Enzyme adaptations of human skeletal muscle during bicycle short-sprint training and detraining.

The effect of sprint training and detraining on supramaximal performances was studied in relation to muscle enzyme adaptations in eight students trained four times a week for 9 weeks on a cycle ergometer. The subjects were tested for peak oxygen uptake (VO2peak), maximal aerobic power (MAP) and maximal short-term power output (Wmax) before and after training and after 7 weeks of detraining. During these periods, biopsies were taken from vastus lateralis muscle for the determination of creatine kinase (CK), adenylate kinase (AK), glycogen phosphorylase (PHOS), hexokinase (HK), phosphofructokinase (PFK), lactate dehydrogenase (LDH) and its isozymes, 3-hydroxy-acyl-CoA dehydrogenase (HAD) and citrate synthase (CS) activities. Training induced large improvements in Wmax (28%) with slight increases (3%) in VO2peak (P < 0.10). This was associated with a greater glycolytic potential as shown by higher activities for PHOS (9%), PFK (17%) and LDH (31%) after training, without changes in CK and oxidative markers (CS and HAD).
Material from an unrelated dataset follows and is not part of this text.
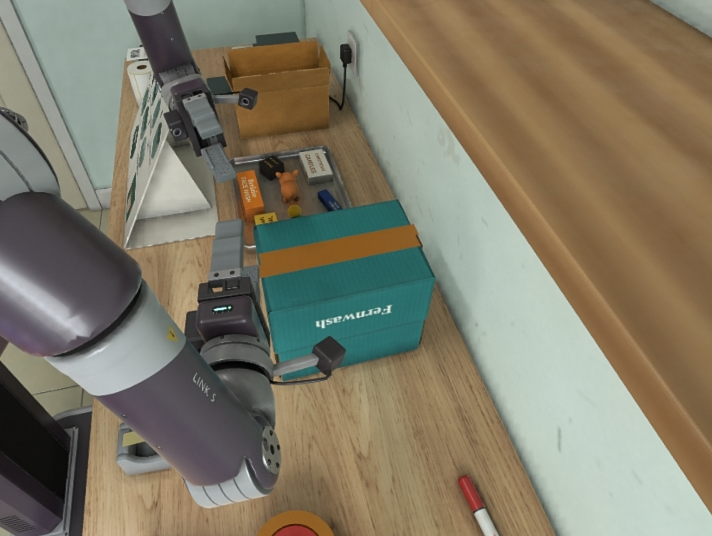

Detraining induced significant decreases in VO2peak (4%), MAP (5%) and oxidative markers (10-16%), while Wmax and the anaerobic potential were maintained at a high level. This suggests a high level in supramaximal power output as a result of a muscle glycogenolytic and glycolytic adaptation. A long interruption in training has negligible effects on short-sprint ability and muscle anaerobic potential. On the other hand, a persistent training stimulus is required to maintain high aerobic capacity and muscle oxidative potential. This may contribute to a rapid return to competitive fitness for sprinters and power athletes.